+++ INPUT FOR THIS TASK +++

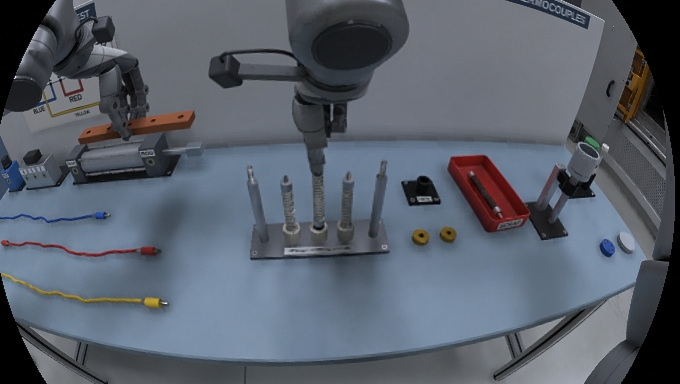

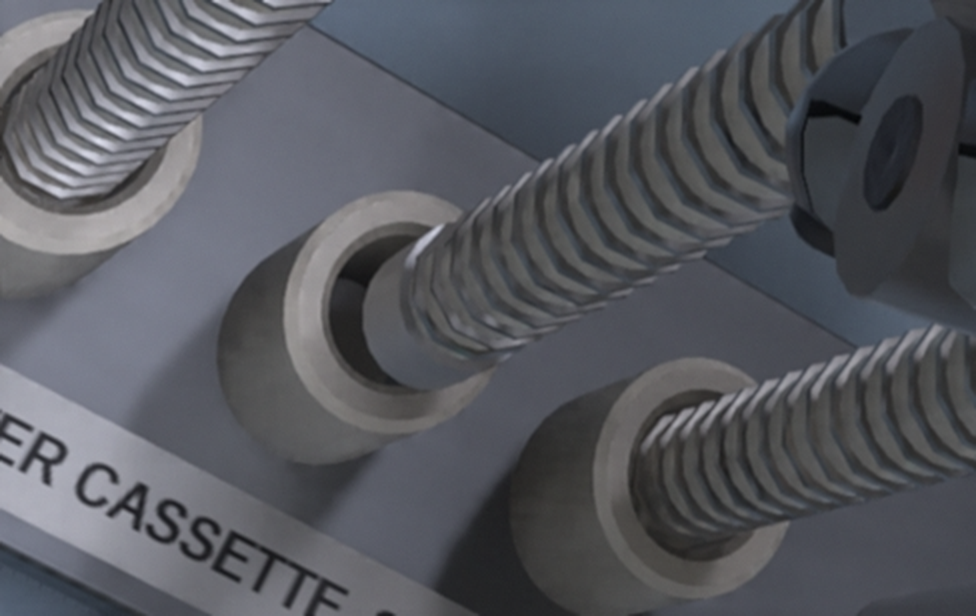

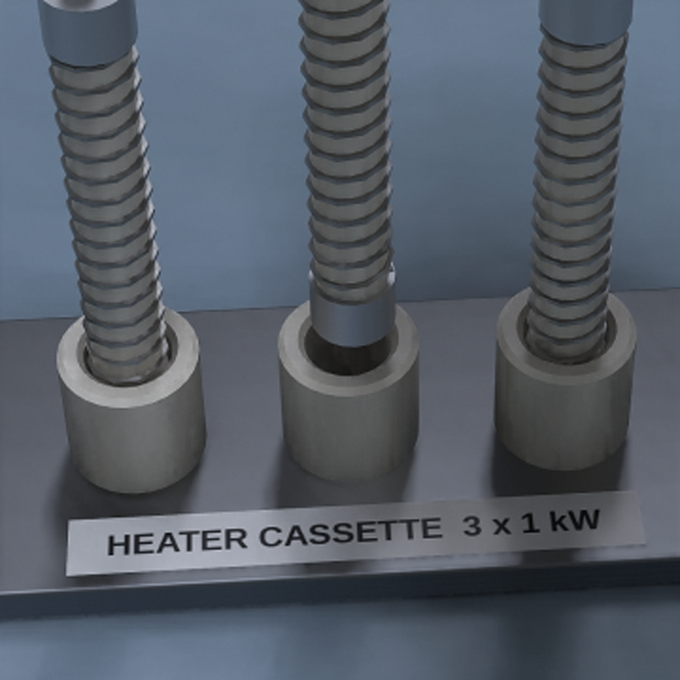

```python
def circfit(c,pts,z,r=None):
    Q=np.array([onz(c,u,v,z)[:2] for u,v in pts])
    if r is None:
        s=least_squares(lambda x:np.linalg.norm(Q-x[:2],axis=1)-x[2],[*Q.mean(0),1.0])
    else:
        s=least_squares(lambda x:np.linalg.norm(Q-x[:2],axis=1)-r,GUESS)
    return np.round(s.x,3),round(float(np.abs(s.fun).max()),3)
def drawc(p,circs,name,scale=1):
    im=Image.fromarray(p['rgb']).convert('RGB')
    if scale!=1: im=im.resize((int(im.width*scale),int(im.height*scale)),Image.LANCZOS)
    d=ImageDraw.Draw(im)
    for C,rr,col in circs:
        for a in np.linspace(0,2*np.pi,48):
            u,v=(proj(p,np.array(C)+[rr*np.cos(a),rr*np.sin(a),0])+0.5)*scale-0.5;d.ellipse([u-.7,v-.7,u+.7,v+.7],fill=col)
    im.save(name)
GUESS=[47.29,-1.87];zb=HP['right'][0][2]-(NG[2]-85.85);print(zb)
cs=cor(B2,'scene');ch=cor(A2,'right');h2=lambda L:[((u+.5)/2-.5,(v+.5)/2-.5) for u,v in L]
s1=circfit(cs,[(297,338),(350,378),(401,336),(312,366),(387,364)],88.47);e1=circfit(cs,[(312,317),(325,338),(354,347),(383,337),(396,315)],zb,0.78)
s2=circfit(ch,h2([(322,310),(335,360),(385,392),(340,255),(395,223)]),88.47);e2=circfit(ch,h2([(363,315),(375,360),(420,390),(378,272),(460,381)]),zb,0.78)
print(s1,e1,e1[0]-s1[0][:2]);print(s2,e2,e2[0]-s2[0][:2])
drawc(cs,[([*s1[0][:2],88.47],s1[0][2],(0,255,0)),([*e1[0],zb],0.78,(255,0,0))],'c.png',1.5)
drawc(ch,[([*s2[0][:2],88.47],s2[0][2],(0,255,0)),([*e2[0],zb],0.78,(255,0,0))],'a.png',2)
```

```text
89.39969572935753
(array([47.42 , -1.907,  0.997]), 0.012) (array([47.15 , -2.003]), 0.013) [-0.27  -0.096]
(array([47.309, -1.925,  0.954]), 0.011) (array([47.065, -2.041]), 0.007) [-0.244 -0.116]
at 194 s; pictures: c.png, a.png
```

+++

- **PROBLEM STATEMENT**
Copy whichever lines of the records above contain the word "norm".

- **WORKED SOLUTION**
        s=least_squares(lambda x:np.linalg.norm(Q-x[:2],axis=1)-x[2],[*Q.mean(0),1.0])
        s=least_squares(lambda x:np.linalg.norm(Q-x[:2],axis=1)-r,GUESS)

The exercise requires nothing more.